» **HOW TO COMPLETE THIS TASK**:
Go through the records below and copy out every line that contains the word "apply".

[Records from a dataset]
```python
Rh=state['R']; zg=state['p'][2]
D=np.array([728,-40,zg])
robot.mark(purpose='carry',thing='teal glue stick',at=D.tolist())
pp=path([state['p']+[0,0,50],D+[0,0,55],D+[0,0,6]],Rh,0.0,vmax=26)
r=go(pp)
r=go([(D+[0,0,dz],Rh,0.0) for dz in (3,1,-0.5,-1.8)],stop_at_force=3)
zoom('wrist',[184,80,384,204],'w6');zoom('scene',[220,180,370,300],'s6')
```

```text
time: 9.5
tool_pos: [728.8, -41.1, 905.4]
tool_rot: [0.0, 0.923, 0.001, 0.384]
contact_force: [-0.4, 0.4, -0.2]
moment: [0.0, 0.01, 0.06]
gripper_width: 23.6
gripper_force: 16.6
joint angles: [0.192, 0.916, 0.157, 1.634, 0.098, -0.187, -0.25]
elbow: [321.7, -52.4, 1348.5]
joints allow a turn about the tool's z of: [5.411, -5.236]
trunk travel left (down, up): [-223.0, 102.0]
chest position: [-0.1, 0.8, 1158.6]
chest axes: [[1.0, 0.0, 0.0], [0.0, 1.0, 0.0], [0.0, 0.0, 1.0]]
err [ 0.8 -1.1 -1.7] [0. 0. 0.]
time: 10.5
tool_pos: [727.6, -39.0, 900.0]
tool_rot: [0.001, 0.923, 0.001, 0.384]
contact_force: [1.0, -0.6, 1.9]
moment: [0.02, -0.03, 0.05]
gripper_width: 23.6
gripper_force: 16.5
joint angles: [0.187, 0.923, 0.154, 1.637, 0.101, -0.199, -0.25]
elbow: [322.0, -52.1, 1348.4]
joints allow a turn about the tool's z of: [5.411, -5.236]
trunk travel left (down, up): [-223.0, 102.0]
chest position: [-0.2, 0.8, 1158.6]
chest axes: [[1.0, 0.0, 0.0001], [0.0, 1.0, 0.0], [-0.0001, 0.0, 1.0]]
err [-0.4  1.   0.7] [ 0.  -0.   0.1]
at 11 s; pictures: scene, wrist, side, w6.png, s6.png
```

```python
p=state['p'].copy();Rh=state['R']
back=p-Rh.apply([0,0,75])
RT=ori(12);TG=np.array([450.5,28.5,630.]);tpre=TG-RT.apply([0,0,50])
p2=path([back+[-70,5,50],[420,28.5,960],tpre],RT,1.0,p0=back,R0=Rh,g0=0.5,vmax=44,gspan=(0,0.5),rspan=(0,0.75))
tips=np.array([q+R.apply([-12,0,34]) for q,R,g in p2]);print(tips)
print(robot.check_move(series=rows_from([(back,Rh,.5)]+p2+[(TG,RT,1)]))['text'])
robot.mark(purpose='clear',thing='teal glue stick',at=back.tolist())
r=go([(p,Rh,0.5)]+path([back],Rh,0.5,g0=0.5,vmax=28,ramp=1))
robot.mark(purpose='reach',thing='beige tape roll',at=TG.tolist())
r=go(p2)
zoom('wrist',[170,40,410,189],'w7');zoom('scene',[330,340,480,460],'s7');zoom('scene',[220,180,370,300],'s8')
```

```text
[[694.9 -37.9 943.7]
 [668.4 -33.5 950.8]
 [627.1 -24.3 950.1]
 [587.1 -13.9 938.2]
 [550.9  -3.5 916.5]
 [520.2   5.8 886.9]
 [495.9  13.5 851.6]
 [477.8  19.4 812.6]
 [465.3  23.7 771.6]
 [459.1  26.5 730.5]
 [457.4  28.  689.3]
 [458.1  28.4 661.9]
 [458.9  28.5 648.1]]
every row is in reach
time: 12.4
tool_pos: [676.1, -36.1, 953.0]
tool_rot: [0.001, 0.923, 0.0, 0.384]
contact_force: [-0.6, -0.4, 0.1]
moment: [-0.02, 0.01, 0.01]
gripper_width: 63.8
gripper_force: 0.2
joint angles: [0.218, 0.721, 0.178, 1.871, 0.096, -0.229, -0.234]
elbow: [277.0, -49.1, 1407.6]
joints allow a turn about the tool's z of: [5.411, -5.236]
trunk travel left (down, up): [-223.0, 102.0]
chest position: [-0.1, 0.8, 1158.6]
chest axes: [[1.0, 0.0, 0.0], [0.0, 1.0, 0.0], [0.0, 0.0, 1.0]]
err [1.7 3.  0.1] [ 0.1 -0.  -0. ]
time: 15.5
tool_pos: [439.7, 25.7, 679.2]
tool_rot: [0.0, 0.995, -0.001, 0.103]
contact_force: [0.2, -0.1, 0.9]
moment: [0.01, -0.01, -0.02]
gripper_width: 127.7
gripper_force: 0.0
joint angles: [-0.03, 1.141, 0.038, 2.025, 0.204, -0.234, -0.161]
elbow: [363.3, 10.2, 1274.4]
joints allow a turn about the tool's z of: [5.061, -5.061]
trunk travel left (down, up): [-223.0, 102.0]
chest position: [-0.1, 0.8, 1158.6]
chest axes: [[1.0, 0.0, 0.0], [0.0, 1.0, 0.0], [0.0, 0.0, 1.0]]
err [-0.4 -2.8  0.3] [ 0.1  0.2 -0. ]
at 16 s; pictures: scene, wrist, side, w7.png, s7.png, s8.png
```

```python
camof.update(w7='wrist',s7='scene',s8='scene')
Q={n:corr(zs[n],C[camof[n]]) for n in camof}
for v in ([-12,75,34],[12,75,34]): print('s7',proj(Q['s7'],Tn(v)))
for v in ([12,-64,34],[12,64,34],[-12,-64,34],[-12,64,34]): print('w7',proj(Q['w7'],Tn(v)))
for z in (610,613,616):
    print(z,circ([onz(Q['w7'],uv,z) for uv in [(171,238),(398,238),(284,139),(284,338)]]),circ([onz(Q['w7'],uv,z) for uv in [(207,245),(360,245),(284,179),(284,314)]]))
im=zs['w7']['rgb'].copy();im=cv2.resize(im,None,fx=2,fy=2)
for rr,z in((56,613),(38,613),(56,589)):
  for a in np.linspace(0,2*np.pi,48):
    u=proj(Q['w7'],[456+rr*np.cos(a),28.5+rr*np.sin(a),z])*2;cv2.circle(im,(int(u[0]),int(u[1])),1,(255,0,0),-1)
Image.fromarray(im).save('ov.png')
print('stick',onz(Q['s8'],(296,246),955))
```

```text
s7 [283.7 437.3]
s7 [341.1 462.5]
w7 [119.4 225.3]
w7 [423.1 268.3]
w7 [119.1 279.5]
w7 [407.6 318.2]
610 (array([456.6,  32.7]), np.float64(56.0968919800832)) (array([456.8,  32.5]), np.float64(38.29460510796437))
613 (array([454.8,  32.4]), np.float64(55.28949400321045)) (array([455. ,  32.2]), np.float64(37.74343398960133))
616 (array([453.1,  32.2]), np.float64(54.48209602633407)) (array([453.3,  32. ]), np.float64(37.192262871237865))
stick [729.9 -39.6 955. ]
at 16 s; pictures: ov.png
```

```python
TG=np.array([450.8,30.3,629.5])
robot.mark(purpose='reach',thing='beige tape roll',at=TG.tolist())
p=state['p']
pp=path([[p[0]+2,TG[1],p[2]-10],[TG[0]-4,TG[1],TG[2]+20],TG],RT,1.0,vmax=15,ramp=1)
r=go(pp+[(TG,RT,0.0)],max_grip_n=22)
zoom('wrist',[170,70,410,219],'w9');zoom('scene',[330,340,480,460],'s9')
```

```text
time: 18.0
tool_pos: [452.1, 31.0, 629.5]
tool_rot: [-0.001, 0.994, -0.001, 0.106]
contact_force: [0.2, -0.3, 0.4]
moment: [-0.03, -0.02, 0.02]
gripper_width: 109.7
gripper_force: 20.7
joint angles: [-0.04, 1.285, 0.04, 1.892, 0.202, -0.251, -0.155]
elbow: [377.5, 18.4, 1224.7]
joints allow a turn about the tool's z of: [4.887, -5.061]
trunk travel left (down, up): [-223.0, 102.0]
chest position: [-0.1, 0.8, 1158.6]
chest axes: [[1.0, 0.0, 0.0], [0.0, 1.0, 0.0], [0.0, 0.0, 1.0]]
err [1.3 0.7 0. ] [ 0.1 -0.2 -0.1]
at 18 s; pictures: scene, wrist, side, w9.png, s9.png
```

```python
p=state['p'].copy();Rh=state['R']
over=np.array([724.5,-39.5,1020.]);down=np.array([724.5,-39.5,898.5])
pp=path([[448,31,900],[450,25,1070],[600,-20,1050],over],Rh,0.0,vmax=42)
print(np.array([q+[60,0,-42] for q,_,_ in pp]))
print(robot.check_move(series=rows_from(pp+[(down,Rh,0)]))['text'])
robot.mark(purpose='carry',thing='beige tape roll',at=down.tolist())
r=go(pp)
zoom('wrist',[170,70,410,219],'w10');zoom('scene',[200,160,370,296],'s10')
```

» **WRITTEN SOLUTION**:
back=p-Rh.apply([0,0,75])
RT=ori(12);TG=np.array([450.5,28.5,630.]);tpre=TG-RT.apply([0,0,50])
tips=np.array([q+R.apply([-12,0,34]) for q,R,g in p2]);print(tips)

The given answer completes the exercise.